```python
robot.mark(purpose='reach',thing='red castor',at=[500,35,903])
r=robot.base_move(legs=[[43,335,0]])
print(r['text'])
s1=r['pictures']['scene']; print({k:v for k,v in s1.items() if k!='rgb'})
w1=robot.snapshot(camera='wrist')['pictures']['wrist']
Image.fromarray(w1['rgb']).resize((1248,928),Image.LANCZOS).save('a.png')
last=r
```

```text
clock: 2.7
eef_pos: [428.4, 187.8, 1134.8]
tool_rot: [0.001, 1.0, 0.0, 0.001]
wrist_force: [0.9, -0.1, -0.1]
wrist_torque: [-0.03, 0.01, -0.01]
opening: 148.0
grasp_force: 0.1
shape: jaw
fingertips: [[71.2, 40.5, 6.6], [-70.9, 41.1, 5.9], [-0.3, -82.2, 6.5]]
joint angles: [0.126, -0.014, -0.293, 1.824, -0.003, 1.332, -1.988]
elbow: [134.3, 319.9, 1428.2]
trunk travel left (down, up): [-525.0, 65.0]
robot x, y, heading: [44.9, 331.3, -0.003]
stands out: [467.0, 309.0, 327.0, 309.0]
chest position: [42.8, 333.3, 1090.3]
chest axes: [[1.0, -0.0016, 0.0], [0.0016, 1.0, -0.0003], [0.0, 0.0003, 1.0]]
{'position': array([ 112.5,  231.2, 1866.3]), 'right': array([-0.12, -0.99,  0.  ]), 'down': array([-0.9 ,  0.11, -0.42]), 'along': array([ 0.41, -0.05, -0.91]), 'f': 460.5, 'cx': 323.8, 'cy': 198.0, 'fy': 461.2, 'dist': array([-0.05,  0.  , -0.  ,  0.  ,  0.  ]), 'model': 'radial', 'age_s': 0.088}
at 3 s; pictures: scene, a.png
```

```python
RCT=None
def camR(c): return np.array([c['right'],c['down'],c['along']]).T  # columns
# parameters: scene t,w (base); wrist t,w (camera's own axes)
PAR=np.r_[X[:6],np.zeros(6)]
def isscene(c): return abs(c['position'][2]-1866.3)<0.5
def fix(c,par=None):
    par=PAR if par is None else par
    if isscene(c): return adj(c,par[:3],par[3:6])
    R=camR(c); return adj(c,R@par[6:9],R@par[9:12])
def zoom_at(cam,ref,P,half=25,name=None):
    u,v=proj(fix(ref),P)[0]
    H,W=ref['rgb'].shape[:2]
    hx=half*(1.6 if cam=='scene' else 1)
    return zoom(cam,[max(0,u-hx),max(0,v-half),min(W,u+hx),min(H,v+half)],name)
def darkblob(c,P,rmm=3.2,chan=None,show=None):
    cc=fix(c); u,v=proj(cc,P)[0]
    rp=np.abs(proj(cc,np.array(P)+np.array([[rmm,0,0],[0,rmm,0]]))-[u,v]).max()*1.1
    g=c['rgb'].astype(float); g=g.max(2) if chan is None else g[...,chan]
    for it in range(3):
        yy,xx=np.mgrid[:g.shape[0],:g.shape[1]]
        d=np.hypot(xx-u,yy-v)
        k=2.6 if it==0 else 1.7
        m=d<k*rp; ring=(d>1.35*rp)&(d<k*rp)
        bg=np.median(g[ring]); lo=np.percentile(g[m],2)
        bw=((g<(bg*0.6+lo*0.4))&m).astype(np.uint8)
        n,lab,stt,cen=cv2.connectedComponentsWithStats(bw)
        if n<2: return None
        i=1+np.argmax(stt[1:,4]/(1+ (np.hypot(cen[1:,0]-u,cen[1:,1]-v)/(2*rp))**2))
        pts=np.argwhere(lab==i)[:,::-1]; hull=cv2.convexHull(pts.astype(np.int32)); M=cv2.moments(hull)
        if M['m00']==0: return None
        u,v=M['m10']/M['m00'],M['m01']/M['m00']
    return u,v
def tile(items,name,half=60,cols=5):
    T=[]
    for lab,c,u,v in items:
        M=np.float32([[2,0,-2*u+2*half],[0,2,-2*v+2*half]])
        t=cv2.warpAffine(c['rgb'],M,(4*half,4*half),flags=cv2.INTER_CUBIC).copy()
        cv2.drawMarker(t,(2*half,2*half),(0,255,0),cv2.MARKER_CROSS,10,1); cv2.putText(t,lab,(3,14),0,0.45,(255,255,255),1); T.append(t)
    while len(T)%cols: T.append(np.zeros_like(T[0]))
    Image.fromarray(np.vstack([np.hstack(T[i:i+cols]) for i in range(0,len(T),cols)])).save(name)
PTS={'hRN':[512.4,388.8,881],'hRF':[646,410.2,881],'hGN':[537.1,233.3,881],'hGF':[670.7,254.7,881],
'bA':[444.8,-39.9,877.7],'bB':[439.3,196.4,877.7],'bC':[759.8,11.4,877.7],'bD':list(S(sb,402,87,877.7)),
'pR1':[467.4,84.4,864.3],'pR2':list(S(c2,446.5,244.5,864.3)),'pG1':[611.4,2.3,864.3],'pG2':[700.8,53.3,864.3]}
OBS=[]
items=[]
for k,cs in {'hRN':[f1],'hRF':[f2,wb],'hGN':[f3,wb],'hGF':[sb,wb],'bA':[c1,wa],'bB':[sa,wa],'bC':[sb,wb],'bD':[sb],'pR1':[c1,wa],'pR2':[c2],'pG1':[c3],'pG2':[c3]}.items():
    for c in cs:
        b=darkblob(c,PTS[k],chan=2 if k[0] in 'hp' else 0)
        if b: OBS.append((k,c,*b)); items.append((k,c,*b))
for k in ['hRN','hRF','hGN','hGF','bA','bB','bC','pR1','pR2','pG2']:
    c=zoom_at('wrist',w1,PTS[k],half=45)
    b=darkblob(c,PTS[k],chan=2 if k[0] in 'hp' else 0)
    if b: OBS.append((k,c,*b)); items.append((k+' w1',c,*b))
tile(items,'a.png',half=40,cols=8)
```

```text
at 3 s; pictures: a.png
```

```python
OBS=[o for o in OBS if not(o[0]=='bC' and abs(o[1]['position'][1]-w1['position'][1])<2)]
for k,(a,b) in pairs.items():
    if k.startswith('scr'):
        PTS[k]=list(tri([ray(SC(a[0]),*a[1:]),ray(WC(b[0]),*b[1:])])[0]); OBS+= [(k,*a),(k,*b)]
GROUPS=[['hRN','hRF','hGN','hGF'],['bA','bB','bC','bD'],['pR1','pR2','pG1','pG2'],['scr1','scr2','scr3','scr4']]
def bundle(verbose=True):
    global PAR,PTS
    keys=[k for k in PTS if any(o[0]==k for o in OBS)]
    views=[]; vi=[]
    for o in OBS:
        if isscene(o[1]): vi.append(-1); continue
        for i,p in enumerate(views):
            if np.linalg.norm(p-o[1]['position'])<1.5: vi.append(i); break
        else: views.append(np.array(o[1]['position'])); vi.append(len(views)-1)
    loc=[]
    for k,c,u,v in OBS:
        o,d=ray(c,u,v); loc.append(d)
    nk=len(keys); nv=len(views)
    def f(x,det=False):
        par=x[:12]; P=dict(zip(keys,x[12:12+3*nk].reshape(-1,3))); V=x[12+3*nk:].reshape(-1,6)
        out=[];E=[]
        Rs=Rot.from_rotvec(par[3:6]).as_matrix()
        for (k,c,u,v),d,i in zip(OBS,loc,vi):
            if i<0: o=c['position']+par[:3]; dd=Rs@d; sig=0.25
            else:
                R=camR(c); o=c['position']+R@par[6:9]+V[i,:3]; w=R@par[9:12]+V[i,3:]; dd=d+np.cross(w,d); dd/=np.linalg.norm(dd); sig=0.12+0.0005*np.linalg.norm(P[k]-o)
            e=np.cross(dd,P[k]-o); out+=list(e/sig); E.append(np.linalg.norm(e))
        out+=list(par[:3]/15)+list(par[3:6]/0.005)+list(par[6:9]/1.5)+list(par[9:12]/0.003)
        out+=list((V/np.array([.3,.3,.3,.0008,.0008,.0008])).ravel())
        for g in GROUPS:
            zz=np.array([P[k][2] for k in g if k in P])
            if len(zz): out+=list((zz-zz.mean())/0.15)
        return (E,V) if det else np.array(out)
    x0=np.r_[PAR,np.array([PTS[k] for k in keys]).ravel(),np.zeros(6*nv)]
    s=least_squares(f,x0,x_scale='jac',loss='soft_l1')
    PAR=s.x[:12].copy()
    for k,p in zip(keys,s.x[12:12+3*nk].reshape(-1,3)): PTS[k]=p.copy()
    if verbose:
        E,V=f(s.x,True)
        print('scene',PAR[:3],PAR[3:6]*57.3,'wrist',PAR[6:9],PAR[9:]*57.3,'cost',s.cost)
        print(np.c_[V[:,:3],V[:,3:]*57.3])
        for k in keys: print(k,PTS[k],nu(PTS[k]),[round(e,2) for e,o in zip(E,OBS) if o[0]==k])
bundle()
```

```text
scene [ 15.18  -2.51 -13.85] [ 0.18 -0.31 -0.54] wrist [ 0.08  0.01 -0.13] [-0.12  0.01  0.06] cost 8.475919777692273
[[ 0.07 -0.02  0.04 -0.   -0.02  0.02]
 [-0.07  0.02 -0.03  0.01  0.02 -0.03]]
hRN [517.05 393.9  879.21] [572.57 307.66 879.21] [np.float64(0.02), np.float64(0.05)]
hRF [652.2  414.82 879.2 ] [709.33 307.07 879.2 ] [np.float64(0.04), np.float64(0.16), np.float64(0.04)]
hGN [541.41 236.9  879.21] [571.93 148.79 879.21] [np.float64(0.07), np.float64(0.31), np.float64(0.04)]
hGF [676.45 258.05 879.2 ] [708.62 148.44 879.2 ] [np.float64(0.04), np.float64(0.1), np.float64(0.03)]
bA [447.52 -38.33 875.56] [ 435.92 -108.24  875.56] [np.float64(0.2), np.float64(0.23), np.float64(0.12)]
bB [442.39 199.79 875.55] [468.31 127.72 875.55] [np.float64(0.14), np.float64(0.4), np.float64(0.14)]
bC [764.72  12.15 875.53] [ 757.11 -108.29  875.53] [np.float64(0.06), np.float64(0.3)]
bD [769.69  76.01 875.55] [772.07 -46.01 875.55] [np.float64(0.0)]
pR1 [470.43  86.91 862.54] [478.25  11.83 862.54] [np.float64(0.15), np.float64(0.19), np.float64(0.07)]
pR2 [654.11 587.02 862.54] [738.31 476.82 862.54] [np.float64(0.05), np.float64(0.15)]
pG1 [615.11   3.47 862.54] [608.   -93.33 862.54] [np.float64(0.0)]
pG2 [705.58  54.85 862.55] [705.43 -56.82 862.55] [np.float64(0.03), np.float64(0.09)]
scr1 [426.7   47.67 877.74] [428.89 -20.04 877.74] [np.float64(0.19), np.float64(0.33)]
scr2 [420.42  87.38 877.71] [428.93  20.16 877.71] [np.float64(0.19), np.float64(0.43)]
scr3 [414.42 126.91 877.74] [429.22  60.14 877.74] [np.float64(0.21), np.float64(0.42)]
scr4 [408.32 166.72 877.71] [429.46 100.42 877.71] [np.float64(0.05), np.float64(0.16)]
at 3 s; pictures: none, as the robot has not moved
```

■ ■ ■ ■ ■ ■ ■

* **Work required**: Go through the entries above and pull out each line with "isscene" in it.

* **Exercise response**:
def isscene(c): return abs(c['position'][2]-1866.3)<0.5
    if isscene(c): return adj(c,par[:3],par[3:6])
        if isscene(o[1]): vi.append(-1); continue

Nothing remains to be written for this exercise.